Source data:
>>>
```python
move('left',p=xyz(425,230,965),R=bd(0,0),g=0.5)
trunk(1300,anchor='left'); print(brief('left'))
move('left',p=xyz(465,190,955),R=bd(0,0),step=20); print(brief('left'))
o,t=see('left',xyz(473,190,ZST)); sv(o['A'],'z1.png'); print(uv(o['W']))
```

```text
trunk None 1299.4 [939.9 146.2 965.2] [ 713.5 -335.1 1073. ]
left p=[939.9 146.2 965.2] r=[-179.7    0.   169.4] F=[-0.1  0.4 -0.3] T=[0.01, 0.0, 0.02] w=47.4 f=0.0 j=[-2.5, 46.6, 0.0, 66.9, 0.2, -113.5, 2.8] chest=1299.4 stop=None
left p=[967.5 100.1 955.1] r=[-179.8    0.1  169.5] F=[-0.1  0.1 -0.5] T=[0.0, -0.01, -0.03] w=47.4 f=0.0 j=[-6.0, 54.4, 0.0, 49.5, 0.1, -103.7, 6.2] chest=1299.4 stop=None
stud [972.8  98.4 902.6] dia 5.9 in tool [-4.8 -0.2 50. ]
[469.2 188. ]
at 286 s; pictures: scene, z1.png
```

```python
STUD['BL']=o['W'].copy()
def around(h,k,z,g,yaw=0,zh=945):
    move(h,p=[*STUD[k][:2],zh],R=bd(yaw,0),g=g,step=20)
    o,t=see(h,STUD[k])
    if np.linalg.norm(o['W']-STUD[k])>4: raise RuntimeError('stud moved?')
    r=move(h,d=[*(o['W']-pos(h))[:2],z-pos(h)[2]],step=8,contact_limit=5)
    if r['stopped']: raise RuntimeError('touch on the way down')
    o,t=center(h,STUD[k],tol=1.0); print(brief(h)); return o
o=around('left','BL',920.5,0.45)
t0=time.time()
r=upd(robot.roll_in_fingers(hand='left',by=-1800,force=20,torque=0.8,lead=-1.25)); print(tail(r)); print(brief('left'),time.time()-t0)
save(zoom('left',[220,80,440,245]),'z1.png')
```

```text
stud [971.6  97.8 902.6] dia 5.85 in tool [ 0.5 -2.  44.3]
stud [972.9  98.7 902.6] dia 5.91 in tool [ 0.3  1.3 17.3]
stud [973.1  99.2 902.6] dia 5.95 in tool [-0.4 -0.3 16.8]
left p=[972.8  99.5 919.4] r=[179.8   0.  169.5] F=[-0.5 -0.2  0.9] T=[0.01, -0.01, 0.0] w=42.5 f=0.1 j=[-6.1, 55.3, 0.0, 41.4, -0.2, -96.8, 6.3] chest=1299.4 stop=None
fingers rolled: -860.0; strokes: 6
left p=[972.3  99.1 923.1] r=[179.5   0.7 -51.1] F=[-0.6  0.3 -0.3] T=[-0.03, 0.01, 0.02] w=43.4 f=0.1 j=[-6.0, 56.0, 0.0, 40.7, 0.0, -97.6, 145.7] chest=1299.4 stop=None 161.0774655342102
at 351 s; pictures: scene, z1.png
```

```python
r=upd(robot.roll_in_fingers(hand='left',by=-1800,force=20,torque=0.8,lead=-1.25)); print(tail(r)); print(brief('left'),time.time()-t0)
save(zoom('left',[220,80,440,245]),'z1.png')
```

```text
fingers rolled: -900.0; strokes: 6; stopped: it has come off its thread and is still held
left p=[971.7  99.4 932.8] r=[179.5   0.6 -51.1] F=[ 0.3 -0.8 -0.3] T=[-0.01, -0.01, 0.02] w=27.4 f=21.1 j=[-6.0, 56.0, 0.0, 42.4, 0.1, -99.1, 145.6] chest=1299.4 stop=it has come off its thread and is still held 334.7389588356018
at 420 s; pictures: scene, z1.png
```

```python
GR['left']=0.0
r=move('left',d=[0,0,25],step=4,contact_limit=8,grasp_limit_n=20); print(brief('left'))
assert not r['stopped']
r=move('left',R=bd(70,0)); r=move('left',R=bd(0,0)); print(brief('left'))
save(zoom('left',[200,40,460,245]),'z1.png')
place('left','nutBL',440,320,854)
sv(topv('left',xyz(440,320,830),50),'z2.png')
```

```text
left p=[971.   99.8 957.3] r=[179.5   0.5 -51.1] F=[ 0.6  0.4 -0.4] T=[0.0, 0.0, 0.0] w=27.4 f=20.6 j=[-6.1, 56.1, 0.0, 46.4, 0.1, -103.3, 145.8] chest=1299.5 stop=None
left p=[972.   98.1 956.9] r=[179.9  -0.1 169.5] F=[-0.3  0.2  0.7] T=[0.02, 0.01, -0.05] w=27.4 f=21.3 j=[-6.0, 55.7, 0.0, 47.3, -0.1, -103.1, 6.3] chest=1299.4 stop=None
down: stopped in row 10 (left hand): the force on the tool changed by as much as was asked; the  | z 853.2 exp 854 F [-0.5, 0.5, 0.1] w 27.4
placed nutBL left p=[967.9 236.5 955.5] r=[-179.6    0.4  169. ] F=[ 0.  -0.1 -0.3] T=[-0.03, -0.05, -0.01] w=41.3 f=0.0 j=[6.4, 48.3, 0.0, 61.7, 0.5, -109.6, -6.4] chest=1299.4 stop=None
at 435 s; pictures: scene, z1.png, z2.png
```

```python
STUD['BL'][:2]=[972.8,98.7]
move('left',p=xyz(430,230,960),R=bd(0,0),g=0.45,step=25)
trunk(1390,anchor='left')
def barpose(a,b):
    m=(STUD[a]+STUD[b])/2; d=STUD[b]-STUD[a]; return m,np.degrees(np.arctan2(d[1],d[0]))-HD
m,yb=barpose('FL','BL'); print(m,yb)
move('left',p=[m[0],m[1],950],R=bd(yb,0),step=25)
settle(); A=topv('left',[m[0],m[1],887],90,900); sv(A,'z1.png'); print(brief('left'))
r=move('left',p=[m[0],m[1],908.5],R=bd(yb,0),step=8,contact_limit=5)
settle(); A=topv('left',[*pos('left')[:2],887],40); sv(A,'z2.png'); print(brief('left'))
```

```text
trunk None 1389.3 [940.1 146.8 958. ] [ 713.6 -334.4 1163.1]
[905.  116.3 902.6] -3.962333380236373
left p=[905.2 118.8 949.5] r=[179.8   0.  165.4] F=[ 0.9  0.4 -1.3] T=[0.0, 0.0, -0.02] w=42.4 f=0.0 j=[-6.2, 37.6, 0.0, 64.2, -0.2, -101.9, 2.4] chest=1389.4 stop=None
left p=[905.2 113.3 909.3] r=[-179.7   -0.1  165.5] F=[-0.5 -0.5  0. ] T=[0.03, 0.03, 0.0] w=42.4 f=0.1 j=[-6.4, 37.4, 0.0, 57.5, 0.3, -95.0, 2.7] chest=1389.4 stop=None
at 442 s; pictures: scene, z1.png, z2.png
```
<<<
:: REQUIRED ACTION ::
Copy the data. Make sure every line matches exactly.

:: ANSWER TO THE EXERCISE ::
```python
move('left',p=xyz(425,230,965),R=bd(0,0),g=0.5)
trunk(1300,anchor='left'); print(brief('left'))
move('left',p=xyz(465,190,955),R=bd(0,0),step=20); print(brief('left'))
o,t=see('left',xyz(473,190,ZST)); sv(o['A'],'z1.png'); print(uv(o['W']))
```

```text
trunk None 1299.4 [939.9 146.2 965.2] [ 713.5 -335.1 1073. ]
left p=[939.9 146.2 965.2] r=[-179.7    0.   169.4] F=[-0.1  0.4 -0.3] T=[0.01, 0.0, 0.02] w=47.4 f=0.0 j=[-2.5, 46.6, 0.0, 66.9, 0.2, -113.5, 2.8] chest=1299.4 stop=None
left p=[967.5 100.1 955.1] r=[-179.8    0.1  169.5] F=[-0.1  0.1 -0.5] T=[0.0, -0.01, -0.03] w=47.4 f=0.0 j=[-6.0, 54.4, 0.0, 49.5, 0.1, -103.7, 6.2] chest=1299.4 stop=None
stud [972.8  98.4 902.6] dia 5.9 in tool [-4.8 -0.2 50. ]
[469.2 188. ]
at 286 s; pictures: scene, z1.png
```

```python
STUD['BL']=o['W'].copy()
def around(h,k,z,g,yaw=0,zh=945):
    move(h,p=[*STUD[k][:2],zh],R=bd(yaw,0),g=g,step=20)
    o,t=see(h,STUD[k])
    if np.linalg.norm(o['W']-STUD[k])>4: raise RuntimeError('stud moved?')
    r=move(h,d=[*(o['W']-pos(h))[:2],z-pos(h)[2]],step=8,contact_limit=5)
    if r['stopped']: raise RuntimeError('touch on the way down')
    o,t=center(h,STUD[k],tol=1.0); print(brief(h)); return o
o=around('left','BL',920.5,0.45)
t0=time.time()
r=upd(robot.roll_in_fingers(hand='left',by=-1800,force=20,torque=0.8,lead=-1.25)); print(tail(r)); print(brief('left'),time.time()-t0)
save(zoom('left',[220,80,440,245]),'z1.png')
```

```text
stud [971.6  97.8 902.6] dia 5.85 in tool [ 0.5 -2.  44.3]
stud [972.9  98.7 902.6] dia 5.91 in tool [ 0.3  1.3 17.3]
stud [973.1  99.2 902.6] dia 5.95 in tool [-0.4 -0.3 16.8]
left p=[972.8  99.5 919.4] r=[179.8   0.  169.5] F=[-0.5 -0.2  0.9] T=[0.01, -0.01, 0.0] w=42.5 f=0.1 j=[-6.1, 55.3, 0.0, 41.4, -0.2, -96.8, 6.3] chest=1299.4 stop=None
fingers rolled: -860.0; strokes: 6
left p=[972.3  99.1 923.1] r=[179.5   0.7 -51.1] F=[-0.6  0.3 -0.3] T=[-0.03, 0.01, 0.02] w=43.4 f=0.1 j=[-6.0, 56.0, 0.0, 40.7, 0.0, -97.6, 145.7] chest=1299.4 stop=None 161.0774655342102
at 351 s; pictures: scene, z1.png
```

```python
r=upd(robot.roll_in_fingers(hand='left',by=-1800,force=20,torque=0.8,lead=-1.25)); print(tail(r)); print(brief('left'),time.time()-t0)
save(zoom('left',[220,80,440,245]),'z1.png')
```

```text
fingers rolled: -900.0; strokes: 6; stopped: it has come off its thread and is still held
left p=[971.7  99.4 932.8] r=[179.5   0.6 -51.1] F=[ 0.3 -0.8 -0.3] T=[-0.01, -0.01, 0.02] w=27.4 f=21.1 j=[-6.0, 56.0, 0.0, 42.4, 0.1, -99.1, 145.6] chest=1299.4 stop=it has come off its thread and is still held 334.7389588356018
at 420 s; pictures: scene, z1.png
```

```python
GR['left']=0.0
r=move('left',d=[0,0,25],step=4,contact_limit=8,grasp_limit_n=20); print(brief('left'))
assert not r['stopped']
r=move('left',R=bd(70,0)); r=move('left',R=bd(0,0)); print(brief('left'))
save(zoom('left',[200,40,460,245]),'z1.png')
place('left','nutBL',440,320,854)
sv(topv('left',xyz(440,320,830),50),'z2.png')
```

```text
left p=[971.   99.8 957.3] r=[179.5   0.5 -51.1] F=[ 0.6  0.4 -0.4] T=[0.0, 0.0, 0.0] w=27.4 f=20.6 j=[-6.1, 56.1, 0.0, 46.4, 0.1, -103.3, 145.8] chest=1299.5 stop=None
left p=[972.   98.1 956.9] r=[179.9  -0.1 169.5] F=[-0.3  0.2  0.7] T=[0.02, 0.01, -0.05] w=27.4 f=21.3 j=[-6.0, 55.7, 0.0, 47.3, -0.1, -103.1, 6.3] chest=1299.4 stop=None
down: stopped in row 10 (left hand): the force on the tool changed by as much as was asked; the  | z 853.2 exp 854 F [-0.5, 0.5, 0.1] w 27.4
placed nutBL left p=[967.9 236.5 955.5] r=[-179.6    0.4  169. ] F=[ 0.  -0.1 -0.3] T=[-0.03, -0.05, -0.01] w=41.3 f=0.0 j=[6.4, 48.3, 0.0, 61.7, 0.5, -109.6, -6.4] chest=1299.4 stop=None
at 435 s; pictures: scene, z1.png, z2.png
```

```python
STUD['BL'][:2]=[972.8,98.7]
move('left',p=xyz(430,230,960),R=bd(0,0),g=0.45,step=25)
trunk(1390,anchor='left')
def barpose(a,b):
    m=(STUD[a]+STUD[b])/2; d=STUD[b]-STUD[a]; return m,np.degrees(np.arctan2(d[1],d[0]))-HD
m,yb=barpose('FL','BL'); print(m,yb)
move('left',p=[m[0],m[1],950],R=bd(yb,0),step=25)
settle(); A=topv('left',[m[0],m[1],887],90,900); sv(A,'z1.png'); print(brief('left'))
r=move('left',p=[m[0],m[1],908.5],R=bd(yb,0),step=8,contact_limit=5)
settle(); A=topv('left',[*pos('left')[:2],887],40); sv(A,'z2.png'); print(brief('left'))
```

```text
trunk None 1389.3 [940.1 146.8 958. ] [ 713.6 -334.4 1163.1]
[905.  116.3 902.6] -3.962333380236373
left p=[905.2 118.8 949.5] r=[179.8   0.  165.4] F=[ 0.9  0.4 -1.3] T=[0.0, 0.0, -0.02] w=42.4 f=0.0 j=[-6.2, 37.6, 0.0, 64.2, -0.2, -101.9, 2.4] chest=1389.4 stop=None
left p=[905.2 113.3 909.3] r=[-179.7   -0.1  165.5] F=[-0.5 -0.5  0. ] T=[0.03, 0.03, 0.0] w=42.4 f=0.1 j=[-6.4, 37.4, 0.0, 57.5, 0.3, -95.0, 2.7] chest=1389.4 stop=None
at 442 s; pictures: scene, z1.png, z2.png
```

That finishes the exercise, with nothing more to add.